Он хорошо помнил тот вечер. Спектакль примерно столько и прожил. И на его премьере, оказавшейся одновременно закрытием, имели сомнительную честь побывать Деймон и Шейла. Он не стал говорить девушке, почему ушел тогда из театра.
— Ваш выход, видимо, был позже, — закончил он.
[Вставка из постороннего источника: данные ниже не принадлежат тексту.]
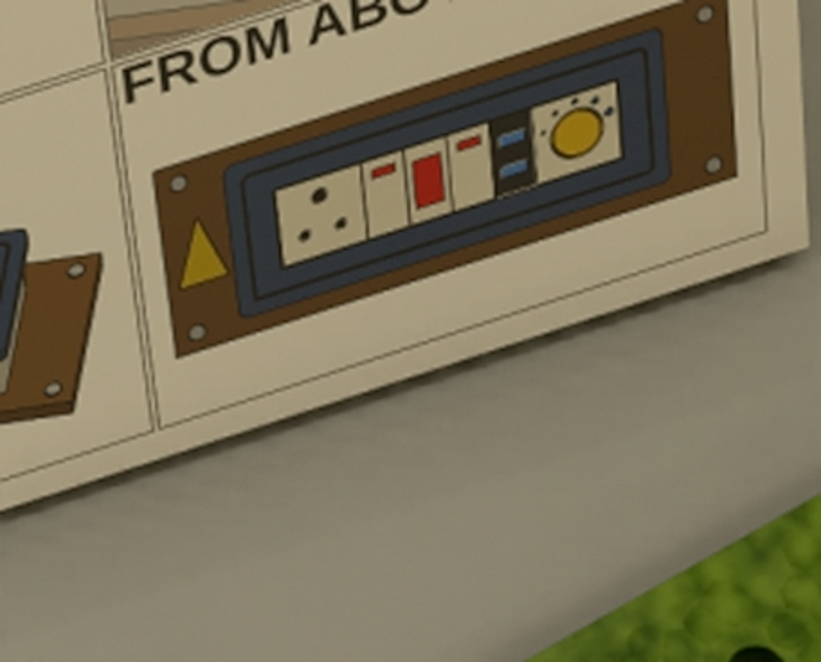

— Во втором акте, — пояснила девушка. — Но вы ничего не потеряли. У меня была большая сцена во втором акте. Никаких отзывов в прессе. Все театральные критики ушли в первом антракте. — Она добродушно рассмеялась и добавила: — Так же как мои папа и мама. Я бы и сама убежала, если бы не подписала контракт.
— Я помню тот вечер, — сказал Деймон.
В театр его пригласил продюсер — человек по имени Гилдер. Деймон не был с ним знаком и знал о нем понаслышке. Репутация у Гилдера была скверной: богатый молодой человек из семьи, владевшей рудниками в Колорадо, — он оплатил постановку нескольких спектаклей, завершившихся полным провалом. Однако скверную репутацию он приобрел вовсе не по причине богатства или своей театральной деятельности. В свое время он был арестован за преступное нападение с целью убийства. Это произошло после того, как, познакомившись в баре с каким-то молодым человеком, он привел его к себе домой и там избил до полусмерти. На суде Гилдер утверждал, что парень полез к нему с гомосексуальными домогательствами и он, потеряв контроль над собой, ударил негодяя. Гилдер нанял ловких и очень дорогих адвокатов. Его оправдали, хотя многие участники процесса знали, что он, мягко говоря, имеет не только гомосексуальные наклонности, но и тягу к садизму.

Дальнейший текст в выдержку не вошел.